New York Times Declares Tiki Bars Racist Cultural Appropriation Then Struggles to Define Who Is Offended – By Brad Slager (Red State) / January 4 2021
Something this fun and enjoyable MUST be offensive. (Lack of outrage not a factor)
It was a lengthy example of hand-wringing that, thankfully, was largely overlooked during the holiday session. The New York Times issued a lengthy treatise of all that is wrong with tiki bars and the affiliated tiki culture. As one might guess, it has to do with the racial problematics and the assumed crime of cultural appropriation, but even as this is delivered in a somber tone of seriousness one thing is apparent; the pearl-clutching authors are rather oblivious to the details.
Pour yourself a stiff multi-rum drink – this is a migraine-inducing farce.

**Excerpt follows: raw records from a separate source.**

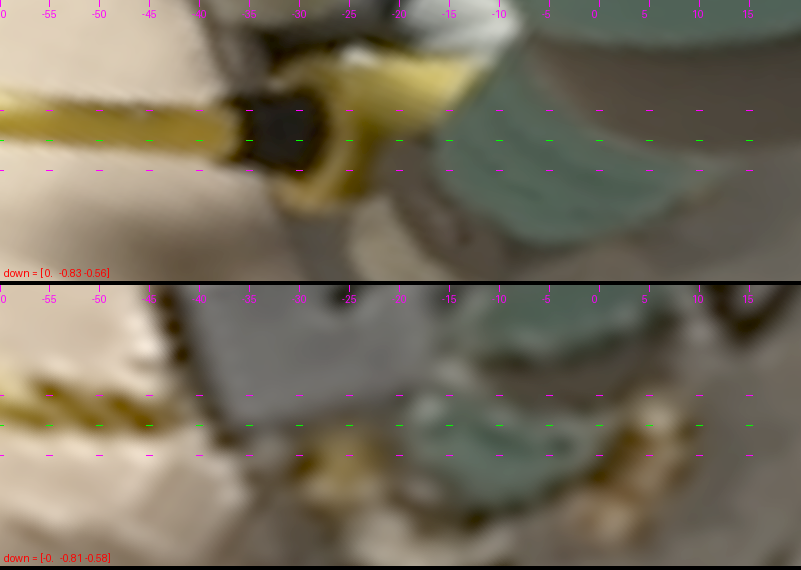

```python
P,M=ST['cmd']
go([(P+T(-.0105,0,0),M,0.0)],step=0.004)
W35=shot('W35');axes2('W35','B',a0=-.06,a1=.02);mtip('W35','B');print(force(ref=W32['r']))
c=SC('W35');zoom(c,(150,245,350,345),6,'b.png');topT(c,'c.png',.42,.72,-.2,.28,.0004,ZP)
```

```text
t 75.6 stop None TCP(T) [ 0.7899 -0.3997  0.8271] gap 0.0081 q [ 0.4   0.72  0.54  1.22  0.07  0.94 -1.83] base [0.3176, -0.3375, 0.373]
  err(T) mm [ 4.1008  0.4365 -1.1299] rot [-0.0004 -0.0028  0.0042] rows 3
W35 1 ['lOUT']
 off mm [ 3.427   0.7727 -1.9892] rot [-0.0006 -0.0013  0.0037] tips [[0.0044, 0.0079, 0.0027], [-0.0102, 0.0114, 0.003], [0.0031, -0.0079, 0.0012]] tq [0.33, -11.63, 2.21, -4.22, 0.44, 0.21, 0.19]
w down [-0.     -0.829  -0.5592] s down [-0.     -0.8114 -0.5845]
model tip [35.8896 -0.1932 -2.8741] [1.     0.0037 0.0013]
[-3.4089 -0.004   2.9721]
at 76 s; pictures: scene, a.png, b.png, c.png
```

The subheadline delivers the tone: Tiki bars are a beverage industry mainstay with a painful and under-examined past. Can the format be repaired? This is the tone of those who have recently discovered something and have begun their own exploration into a nebulous culture. In truth tiki culture is hardly unexamined – it is very definable and rather well known.

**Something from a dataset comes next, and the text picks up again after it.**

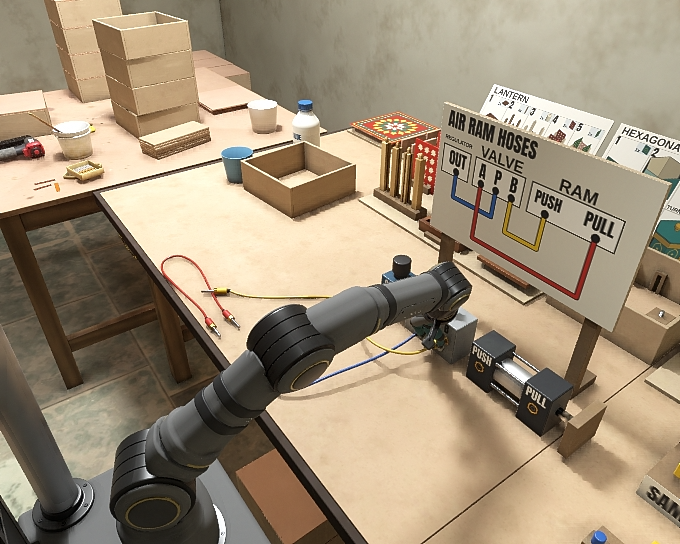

While invoking imagery from far away lands, what we regard as tiki culture in this country is a distinctly American enterprise. It began well before the article’s claims. Things first emerged in the 1800s, and decades later bloomed with American servicemen staged in the Pacific becoming enamored with the vistas and people they encountered. The early 1900s had numerous books published about the tropical Edens, including writings from Herman Melville. These tomes were so popular that when a satire edition was published mocking the movement, – The Cruise of the Kawa – it was accepted as a truthful account, and the author was invited to speak to the National Geographic Society.